Dona Zenira era uma auxiliar de enfermagem muito eficiente e respeitada em seu local de trabalho. Há vários anos trabalhava naquela
clínica pediátrica, no bairro paulistano da Lapa e era muito querida pelos médicos,
chefes e pacientes. Apesar de seus 72 anos de idade bem conservados e pelo menos 30 de profissão, não queria saber de aposentadoria, nem de ouvir falar.
Ficava muito irritada se alguém insinuasse que ela deveria se aposentar, descansar e aproveitar um pouco a vida, porque os anos passam e a gente vai se aproximando cada vez mais do descanso eterno. Falavam-lhe sobre as delícias da vida de um aposentado, passeios, longas viagens, a companhia de outras pessoas alegres e divertidas, enfim, realizar sonhos que há muitos anos acalentava.
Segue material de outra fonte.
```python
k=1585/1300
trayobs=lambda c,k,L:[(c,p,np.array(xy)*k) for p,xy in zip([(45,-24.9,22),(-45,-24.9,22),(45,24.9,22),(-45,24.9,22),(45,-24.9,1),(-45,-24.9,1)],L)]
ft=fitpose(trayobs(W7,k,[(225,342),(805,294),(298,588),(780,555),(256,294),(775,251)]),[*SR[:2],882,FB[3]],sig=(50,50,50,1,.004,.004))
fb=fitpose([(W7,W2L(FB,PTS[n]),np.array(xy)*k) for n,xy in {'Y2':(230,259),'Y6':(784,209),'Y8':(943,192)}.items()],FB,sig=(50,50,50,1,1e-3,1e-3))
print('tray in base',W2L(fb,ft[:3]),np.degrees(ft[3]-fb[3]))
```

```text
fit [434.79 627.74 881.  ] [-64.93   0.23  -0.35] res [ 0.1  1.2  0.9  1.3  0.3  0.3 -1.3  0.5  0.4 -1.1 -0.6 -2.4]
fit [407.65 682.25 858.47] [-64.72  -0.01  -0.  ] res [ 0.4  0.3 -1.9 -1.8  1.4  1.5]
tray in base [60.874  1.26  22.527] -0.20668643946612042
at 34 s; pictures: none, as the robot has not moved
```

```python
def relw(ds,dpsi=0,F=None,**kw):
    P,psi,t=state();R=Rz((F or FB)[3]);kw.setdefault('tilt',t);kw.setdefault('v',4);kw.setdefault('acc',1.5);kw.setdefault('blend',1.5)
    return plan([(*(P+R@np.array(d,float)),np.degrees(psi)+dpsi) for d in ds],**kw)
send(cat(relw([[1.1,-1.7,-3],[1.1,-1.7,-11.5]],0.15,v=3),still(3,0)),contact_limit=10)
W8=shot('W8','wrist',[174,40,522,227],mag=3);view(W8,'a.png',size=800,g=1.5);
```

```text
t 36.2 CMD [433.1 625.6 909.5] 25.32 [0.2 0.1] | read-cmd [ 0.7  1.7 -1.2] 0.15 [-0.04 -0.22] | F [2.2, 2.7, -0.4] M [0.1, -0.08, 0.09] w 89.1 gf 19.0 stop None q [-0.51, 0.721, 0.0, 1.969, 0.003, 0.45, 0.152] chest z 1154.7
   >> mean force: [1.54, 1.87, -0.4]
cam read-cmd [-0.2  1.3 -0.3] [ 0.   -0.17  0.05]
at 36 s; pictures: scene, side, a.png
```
A velha senhora tapava os ouvidos para não ouvir. Respondia que ainda estava muito forte para parar de trabalhar e sua eficiência poderia ser comprovada por qualquer um, ali na clínica. Dizia que estava muito lúcida e portanto muito longe o dia que alguém iria chamá-la de "velha caduca" e a aposentadoria poderia esperar. Não seria agora que iria abandonar tudo, _selfmente sabendo que os donos da clínica necessitavam de seus excelentes serviços, gostavam dela, porque era assídua – nunca atrasara ou faltara ao serviço desde que fora contratada e o mais importante: nunca recebera nem mesmo alguma advertência, que pudesse manchar a sua ficha profissional.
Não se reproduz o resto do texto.